— Hiroshima mon amour.
— Oui. Je n’ai rien compris.
J’éclatai de rire.
— Ne t’inquiète pas, beaucoup de francophones ont vécu ce phénomène. Raison de plus pour aller à Hiroshima, inventai-je.
— Tu veux dire que si on lit ce livre à Hiroshima, on le comprend ?

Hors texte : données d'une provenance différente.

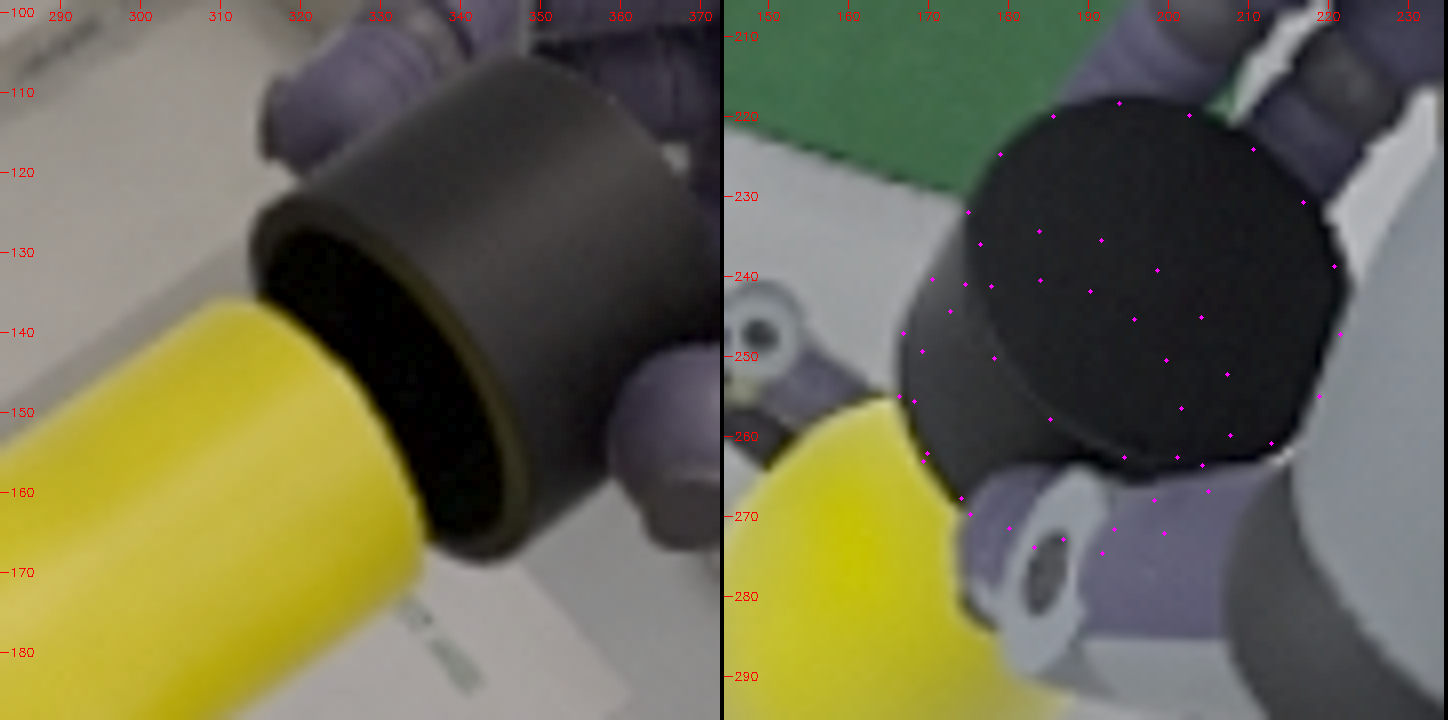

— Sûrement, promulguai-je.
— C’est idiot. Je n’ai pas besoin d’aller à Venise pour comprendre Mort à Venise, ni à Parme pour lire La Chartreuse de Parme...
Dès l’aéroport d’Hiroshima, j’eus une impression très spécifique : nous n’étions pas en 1989. Je ne savais plus en quelle année nous étions : certes, pas en 1945, mais cela ressemblait aux années cinquante ou soixante. Le choc atomique avait-il ralenti le cours du temps ? Les constructions modernes ne manquaient pas, les gens étaient habillés normalement, les véhicules ne différaient pas de ceux du Japon entier. C’était comme si, ici, les êtres vivaient plus fort qu’ailleurs. Habiter une ville dont le nom signifiait, pour la planète entière, la mort avait exalté en eux la fibre vivante ; il en résultait une impression d’optimisme qui recréait l’ambiance d’une époque où l’on croyait encore en l’avenir.
Ce constat m’atteignit au coeur. Je fus d’emblée bouleversée par cette ville à l’atmosphère déchirante de bonheur courageux.